Over several more versions of the browser, Google will first warn, then block, additional file types, including (in order) archives such as .zip; "all other non-safe types, like .pdf and .docx; then finally image files, such as .png. For example, Chrome 83 will institute warnings for archives (and Chrome 84 will block them), while Chrome 84 will alert users about .pdfs with Chrome 85 blocking them.

Chrome 84 is to release Aug. 4; Chrome 85 debuts Sept. 15.

"This gradual rollout is designed to mitigate the worst risks quickly, provide developers an opportunity to update sites, and minimize how many warnings Chrome users have to see," added DeBlasio.

By Chrome 86 (an Oct. 27 appearance), the browser will be blocking "all mixed-content downloads," DeBlasio concluded.

Enterprises and other organizations managing Chrome can disable this future blocking on a per-site basis using the InsecureContentAllowedForUrls policy.

Chrome 83: Chrome apps no more

Last month, Google spelled out the close-out of the Chrome app concept, putting browser versions - and thus dates - to the final days of the once-lauded, now-defunct notion.
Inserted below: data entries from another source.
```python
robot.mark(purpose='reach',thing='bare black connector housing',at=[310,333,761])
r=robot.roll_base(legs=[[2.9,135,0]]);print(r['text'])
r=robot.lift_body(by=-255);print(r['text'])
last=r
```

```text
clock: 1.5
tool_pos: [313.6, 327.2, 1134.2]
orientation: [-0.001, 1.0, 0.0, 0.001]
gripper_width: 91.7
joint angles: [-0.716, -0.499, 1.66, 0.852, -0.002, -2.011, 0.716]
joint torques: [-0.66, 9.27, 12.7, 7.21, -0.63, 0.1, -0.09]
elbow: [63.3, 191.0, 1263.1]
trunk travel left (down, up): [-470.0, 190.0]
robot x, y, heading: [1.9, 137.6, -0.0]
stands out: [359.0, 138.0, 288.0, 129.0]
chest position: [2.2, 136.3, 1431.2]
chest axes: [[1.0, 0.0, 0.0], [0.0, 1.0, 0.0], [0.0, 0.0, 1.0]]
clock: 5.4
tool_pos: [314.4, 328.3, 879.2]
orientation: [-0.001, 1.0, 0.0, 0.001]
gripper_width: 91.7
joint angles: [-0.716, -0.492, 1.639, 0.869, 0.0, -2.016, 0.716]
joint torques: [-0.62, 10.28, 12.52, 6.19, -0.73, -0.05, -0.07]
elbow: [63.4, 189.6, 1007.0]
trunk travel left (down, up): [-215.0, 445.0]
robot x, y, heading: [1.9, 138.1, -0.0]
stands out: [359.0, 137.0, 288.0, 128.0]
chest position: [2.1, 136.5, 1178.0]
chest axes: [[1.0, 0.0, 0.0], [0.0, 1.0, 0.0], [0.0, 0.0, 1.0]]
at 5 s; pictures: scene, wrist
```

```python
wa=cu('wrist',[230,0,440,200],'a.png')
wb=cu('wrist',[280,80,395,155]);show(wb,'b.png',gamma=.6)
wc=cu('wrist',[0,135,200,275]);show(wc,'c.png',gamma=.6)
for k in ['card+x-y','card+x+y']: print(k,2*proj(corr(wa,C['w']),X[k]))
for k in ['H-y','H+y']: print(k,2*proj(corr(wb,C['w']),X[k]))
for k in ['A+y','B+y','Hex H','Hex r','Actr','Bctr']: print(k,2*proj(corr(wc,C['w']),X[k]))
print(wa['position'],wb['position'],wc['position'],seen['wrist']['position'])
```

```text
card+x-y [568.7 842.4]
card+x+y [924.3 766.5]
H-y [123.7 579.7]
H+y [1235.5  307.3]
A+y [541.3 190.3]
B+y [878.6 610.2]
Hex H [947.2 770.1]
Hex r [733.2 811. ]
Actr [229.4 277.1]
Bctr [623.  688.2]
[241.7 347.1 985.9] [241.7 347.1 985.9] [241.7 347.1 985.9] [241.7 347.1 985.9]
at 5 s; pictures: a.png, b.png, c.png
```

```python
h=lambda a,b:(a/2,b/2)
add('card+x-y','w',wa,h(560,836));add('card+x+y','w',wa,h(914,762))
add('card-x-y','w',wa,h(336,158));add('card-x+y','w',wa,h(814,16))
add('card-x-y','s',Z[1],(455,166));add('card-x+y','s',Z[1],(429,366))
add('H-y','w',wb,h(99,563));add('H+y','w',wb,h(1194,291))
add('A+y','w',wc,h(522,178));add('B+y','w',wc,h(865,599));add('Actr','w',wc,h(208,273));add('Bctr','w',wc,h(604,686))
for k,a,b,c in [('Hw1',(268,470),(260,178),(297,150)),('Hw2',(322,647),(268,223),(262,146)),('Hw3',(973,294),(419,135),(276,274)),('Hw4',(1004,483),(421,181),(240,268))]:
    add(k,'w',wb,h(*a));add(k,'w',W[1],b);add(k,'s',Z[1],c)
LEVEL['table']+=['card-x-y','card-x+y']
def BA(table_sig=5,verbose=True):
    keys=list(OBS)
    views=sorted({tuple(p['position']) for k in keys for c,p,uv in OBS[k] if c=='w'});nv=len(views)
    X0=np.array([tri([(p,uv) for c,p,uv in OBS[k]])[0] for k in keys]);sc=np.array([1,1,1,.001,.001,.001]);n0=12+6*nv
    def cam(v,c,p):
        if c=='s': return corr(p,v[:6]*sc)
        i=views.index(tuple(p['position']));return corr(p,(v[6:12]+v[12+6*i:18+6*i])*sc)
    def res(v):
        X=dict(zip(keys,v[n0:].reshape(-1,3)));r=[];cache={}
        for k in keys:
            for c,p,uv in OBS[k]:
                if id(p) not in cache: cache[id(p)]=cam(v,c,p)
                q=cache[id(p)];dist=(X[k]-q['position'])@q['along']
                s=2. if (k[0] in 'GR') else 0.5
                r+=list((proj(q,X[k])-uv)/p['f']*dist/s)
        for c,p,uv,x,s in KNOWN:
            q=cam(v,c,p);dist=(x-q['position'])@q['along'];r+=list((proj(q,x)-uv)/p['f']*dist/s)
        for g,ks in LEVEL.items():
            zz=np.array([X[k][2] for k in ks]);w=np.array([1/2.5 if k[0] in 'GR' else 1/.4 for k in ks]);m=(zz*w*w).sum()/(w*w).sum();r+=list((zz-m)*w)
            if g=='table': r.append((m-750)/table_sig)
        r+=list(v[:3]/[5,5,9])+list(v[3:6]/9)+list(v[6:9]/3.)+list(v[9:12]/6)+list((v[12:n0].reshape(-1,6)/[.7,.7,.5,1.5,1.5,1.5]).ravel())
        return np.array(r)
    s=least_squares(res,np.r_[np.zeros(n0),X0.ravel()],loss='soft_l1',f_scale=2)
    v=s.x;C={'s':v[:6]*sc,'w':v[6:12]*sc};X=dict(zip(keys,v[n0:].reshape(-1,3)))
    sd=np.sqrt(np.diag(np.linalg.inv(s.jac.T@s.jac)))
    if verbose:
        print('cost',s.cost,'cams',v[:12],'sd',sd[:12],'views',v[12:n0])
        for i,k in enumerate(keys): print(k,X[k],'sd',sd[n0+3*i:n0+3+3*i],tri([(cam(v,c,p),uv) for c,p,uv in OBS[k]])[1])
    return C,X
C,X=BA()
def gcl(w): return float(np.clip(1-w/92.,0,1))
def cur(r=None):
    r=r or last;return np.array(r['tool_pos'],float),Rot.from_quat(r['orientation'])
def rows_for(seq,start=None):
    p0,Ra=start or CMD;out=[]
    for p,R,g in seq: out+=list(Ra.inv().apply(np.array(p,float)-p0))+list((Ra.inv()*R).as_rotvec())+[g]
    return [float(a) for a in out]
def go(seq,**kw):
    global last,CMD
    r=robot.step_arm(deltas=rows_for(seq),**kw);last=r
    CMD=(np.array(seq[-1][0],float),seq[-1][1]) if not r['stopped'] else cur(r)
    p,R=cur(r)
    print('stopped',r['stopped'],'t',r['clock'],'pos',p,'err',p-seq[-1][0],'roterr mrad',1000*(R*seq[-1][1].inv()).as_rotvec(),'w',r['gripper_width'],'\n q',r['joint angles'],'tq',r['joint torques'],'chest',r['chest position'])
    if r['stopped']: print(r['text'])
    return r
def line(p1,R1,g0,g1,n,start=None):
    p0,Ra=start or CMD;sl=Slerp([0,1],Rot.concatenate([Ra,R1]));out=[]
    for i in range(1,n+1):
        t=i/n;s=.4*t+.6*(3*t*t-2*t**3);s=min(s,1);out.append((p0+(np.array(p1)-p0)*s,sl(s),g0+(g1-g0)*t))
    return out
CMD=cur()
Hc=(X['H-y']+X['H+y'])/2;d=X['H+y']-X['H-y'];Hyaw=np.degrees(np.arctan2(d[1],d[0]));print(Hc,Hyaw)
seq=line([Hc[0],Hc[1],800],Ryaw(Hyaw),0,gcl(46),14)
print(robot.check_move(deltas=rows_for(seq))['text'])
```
(This has been a while in coming, what with Google originally saying in 2016 that Chrome would reject running apps by early 2018.)

As of Chrome 81 (launch date, March 17) the Chrome Web Store will not accept new Chrome apps.

Two versions later - Chrome 83, a June 9 launch - and Chrome won't support apps on Windows, macOS or Linux. But as Google almost always does, it will offer a grace period to managed browsers in business. "If your organization needs extra time to adjust, a policy will be available to extend support until Chrome 87," Google wrote here._

Chrome 87 is scheduled for release Dec. 15.

(Instead of Chrome apps, Google has taken to pushing "Progressive Web Apps," which, ironically or not, share many of the characteristics of a Chrome app, except they're supposed to work on any device through any standards-compliant browser.)

Chrome's add-ons - also called "extensions" - are different; they're not apps per se and so are unaffected by the shutdown.